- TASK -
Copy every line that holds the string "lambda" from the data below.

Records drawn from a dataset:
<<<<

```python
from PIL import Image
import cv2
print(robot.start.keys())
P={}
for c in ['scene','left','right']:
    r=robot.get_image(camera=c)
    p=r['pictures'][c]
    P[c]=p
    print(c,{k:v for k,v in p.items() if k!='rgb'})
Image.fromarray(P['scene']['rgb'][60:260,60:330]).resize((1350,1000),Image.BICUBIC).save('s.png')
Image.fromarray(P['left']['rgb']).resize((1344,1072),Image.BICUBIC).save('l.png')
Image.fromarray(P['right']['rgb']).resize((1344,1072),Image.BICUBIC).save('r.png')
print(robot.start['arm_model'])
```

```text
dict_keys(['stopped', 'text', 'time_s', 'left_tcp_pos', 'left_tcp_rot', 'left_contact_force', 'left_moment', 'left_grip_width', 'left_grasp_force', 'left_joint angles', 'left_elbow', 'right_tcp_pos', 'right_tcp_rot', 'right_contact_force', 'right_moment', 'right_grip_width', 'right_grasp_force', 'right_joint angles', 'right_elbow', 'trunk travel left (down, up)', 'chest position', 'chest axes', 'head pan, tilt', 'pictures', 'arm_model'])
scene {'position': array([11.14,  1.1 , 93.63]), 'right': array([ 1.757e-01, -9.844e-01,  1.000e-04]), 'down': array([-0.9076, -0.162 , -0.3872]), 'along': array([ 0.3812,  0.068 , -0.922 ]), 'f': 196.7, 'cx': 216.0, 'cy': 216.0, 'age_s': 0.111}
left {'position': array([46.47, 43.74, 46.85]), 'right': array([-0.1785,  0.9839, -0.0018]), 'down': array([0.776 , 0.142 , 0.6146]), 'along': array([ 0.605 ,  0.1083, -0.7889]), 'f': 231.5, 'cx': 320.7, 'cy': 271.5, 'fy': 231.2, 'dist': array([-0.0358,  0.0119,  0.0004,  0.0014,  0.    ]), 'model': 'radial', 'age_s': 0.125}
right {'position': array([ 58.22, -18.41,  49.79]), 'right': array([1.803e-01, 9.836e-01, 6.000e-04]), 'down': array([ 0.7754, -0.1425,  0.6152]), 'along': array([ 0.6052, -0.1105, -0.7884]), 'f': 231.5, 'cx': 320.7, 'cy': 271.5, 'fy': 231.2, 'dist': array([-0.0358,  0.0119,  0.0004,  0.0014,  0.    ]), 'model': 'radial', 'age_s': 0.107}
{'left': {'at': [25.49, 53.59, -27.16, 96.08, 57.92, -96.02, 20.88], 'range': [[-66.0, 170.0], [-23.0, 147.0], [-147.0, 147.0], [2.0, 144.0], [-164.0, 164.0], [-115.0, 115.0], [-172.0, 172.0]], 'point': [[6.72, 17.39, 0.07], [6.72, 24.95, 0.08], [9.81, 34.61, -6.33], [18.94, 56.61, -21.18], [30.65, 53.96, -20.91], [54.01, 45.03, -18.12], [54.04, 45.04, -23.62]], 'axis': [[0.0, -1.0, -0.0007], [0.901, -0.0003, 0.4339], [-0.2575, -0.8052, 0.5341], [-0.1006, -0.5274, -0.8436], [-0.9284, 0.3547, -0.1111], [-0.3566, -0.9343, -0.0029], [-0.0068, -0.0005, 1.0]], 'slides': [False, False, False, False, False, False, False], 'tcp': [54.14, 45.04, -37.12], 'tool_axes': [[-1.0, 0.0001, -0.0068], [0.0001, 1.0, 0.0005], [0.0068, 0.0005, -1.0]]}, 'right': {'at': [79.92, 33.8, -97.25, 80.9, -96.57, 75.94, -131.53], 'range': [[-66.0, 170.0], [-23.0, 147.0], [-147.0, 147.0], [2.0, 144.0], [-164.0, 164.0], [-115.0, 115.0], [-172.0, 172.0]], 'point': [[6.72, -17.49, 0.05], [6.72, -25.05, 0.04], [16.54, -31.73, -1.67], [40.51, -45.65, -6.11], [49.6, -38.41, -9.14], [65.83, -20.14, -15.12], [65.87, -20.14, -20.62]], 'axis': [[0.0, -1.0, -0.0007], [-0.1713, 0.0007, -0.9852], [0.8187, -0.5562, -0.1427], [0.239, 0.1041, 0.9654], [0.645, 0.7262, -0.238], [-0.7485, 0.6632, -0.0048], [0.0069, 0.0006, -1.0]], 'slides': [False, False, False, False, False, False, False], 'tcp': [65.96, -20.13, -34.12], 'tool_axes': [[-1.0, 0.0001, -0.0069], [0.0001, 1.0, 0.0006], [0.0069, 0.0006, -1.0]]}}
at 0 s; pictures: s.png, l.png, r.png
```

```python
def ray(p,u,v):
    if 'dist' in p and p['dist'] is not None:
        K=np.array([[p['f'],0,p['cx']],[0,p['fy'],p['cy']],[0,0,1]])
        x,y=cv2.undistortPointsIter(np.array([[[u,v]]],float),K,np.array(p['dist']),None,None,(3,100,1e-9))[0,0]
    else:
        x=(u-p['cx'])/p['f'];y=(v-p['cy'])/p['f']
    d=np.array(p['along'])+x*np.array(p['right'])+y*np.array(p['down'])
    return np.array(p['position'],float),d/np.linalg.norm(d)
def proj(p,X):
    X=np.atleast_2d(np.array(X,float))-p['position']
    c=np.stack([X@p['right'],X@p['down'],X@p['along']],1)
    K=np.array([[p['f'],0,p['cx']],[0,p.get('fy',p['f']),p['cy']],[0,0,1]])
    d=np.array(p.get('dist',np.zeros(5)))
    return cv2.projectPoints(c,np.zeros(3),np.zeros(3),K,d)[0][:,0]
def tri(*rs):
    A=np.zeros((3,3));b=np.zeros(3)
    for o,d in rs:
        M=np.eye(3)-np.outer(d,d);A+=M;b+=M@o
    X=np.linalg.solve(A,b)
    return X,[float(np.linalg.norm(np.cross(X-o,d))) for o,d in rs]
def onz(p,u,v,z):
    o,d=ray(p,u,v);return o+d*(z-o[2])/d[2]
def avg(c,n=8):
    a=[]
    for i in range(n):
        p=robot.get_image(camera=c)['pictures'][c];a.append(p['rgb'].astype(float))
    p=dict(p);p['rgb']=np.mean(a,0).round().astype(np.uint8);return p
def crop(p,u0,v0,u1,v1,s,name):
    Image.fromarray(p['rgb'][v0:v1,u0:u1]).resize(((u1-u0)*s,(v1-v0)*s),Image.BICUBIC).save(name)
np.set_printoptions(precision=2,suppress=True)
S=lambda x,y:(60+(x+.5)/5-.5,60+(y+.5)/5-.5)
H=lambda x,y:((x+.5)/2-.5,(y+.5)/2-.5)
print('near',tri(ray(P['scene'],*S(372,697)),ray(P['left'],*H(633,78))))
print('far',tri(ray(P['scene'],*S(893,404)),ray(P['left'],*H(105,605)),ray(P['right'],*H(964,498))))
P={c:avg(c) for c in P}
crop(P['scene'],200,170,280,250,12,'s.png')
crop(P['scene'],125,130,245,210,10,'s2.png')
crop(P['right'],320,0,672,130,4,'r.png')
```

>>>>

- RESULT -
S=lambda x,y:(60+(x+.5)/5-.5,60+(y+.5)/5-.5)
H=lambda x,y:((x+.5)/2-.5,(y+.5)/2-.5)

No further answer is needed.